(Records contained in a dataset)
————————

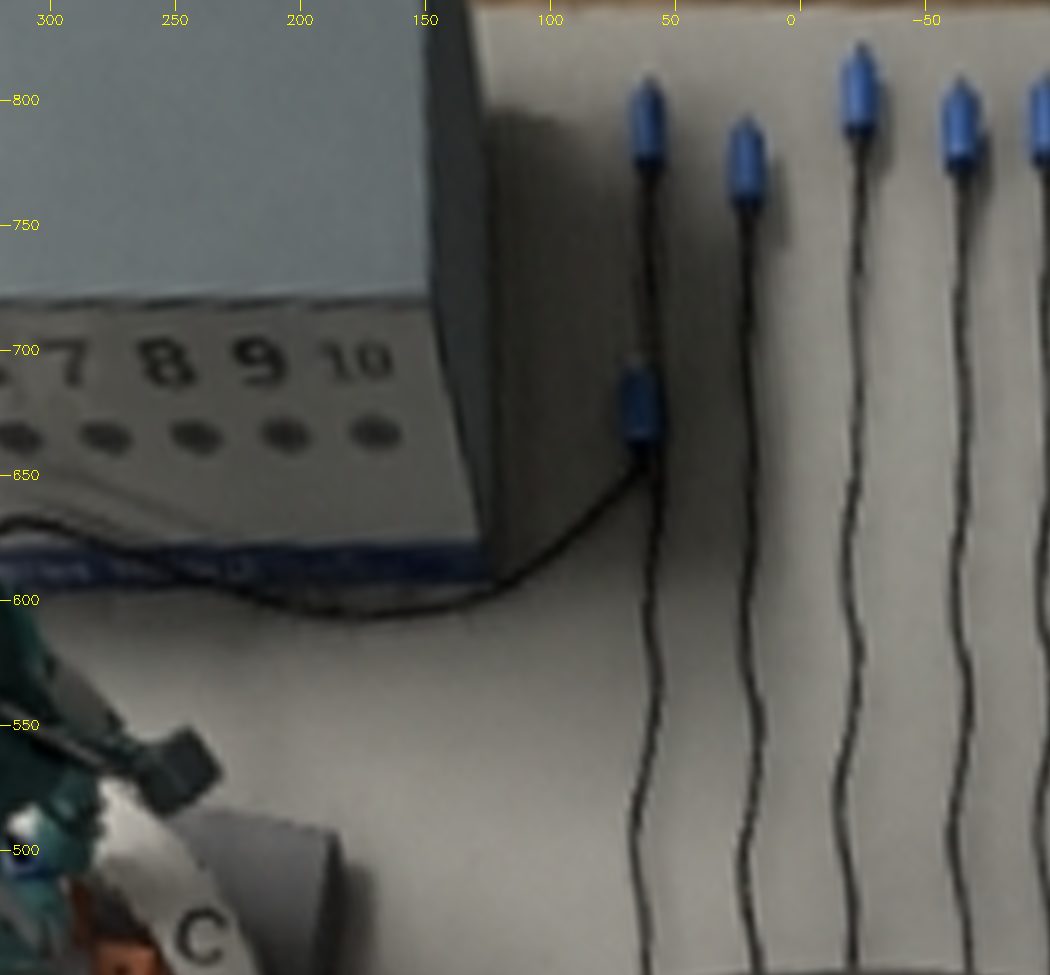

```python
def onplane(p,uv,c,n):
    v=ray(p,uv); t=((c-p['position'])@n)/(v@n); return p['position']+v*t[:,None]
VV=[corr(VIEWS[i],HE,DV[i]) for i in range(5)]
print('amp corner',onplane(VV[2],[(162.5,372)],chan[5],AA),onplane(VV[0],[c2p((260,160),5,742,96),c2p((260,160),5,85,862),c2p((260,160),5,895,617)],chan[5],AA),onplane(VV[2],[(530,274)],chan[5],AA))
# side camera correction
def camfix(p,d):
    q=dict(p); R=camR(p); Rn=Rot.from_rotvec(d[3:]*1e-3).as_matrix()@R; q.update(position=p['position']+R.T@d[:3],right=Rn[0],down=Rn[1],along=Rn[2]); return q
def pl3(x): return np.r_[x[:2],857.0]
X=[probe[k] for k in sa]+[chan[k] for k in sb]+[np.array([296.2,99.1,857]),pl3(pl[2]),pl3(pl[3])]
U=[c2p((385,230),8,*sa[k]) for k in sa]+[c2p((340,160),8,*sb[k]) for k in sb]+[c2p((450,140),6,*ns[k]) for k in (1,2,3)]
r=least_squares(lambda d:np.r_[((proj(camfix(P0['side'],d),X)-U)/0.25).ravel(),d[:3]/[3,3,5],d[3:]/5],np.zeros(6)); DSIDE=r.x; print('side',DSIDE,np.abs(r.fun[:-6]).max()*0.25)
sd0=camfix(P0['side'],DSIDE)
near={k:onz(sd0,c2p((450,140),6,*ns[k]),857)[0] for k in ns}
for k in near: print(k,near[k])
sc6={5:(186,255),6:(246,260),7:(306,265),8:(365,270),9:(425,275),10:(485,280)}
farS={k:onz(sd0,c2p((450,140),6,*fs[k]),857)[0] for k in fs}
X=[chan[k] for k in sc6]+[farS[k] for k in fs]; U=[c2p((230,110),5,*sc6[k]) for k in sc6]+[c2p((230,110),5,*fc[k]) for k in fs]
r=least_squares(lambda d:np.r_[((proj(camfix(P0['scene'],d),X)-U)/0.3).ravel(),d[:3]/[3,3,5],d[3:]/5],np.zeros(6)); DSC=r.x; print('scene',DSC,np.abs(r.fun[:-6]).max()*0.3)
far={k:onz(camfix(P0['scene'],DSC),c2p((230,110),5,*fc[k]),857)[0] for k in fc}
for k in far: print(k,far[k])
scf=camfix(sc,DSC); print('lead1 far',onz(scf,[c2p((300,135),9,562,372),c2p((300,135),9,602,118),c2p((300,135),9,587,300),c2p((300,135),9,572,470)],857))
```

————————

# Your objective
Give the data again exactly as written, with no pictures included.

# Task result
```python
def onplane(p,uv,c,n):
    v=ray(p,uv); t=((c-p['position'])@n)/(v@n); return p['position']+v*t[:,None]
VV=[corr(VIEWS[i],HE,DV[i]) for i in range(5)]
print('amp corner',onplane(VV[2],[(162.5,372)],chan[5],AA),onplane(VV[0],[c2p((260,160),5,742,96),c2p((260,160),5,85,862),c2p((260,160),5,895,617)],chan[5],AA),onplane(VV[2],[(530,274)],chan[5],AA))
# side camera correction
def camfix(p,d):
    q=dict(p); R=camR(p); Rn=Rot.from_rotvec(d[3:]*1e-3).as_matrix()@R; q.update(position=p['position']+R.T@d[:3],right=Rn[0],down=Rn[1],along=Rn[2]); return q
def pl3(x): return np.r_[x[:2],857.0]
X=[probe[k] for k in sa]+[chan[k] for k in sb]+[np.array([296.2,99.1,857]),pl3(pl[2]),pl3(pl[3])]
U=[c2p((385,230),8,*sa[k]) for k in sa]+[c2p((340,160),8,*sb[k]) for k in sb]+[c2p((450,140),6,*ns[k]) for k in (1,2,3)]
r=least_squares(lambda d:np.r_[((proj(camfix(P0['side'],d),X)-U)/0.25).ravel(),d[:3]/[3,3,5],d[3:]/5],np.zeros(6)); DSIDE=r.x; print('side',DSIDE,np.abs(r.fun[:-6]).max()*0.25)
sd0=camfix(P0['side'],DSIDE)
near={k:onz(sd0,c2p((450,140),6,*ns[k]),857)[0] for k in ns}
for k in near: print(k,near[k])
sc6={5:(186,255),6:(246,260),7:(306,265),8:(365,270),9:(425,275),10:(485,280)}
farS={k:onz(sd0,c2p((450,140),6,*fs[k]),857)[0] for k in fs}
X=[chan[k] for k in sc6]+[farS[k] for k in fs]; U=[c2p((230,110),5,*sc6[k]) for k in sc6]+[c2p((230,110),5,*fc[k]) for k in fs]
r=least_squares(lambda d:np.r_[((proj(camfix(P0['scene'],d),X)-U)/0.3).ravel(),d[:3]/[3,3,5],d[3:]/5],np.zeros(6)); DSC=r.x; print('scene',DSC,np.abs(r.fun[:-6]).max()*0.3)
far={k:onz(camfix(P0['scene'],DSC),c2p((230,110),5,*fc[k]),857)[0] for k in fc}
for k in far: print(k,far[k])
scf=camfix(sc,DSC); print('lead1 far',onz(scf,[c2p((300,135),9,562,372),c2p((300,135),9,602,118),c2p((300,135),9,587,300),c2p((300,135),9,572,470)],857))
```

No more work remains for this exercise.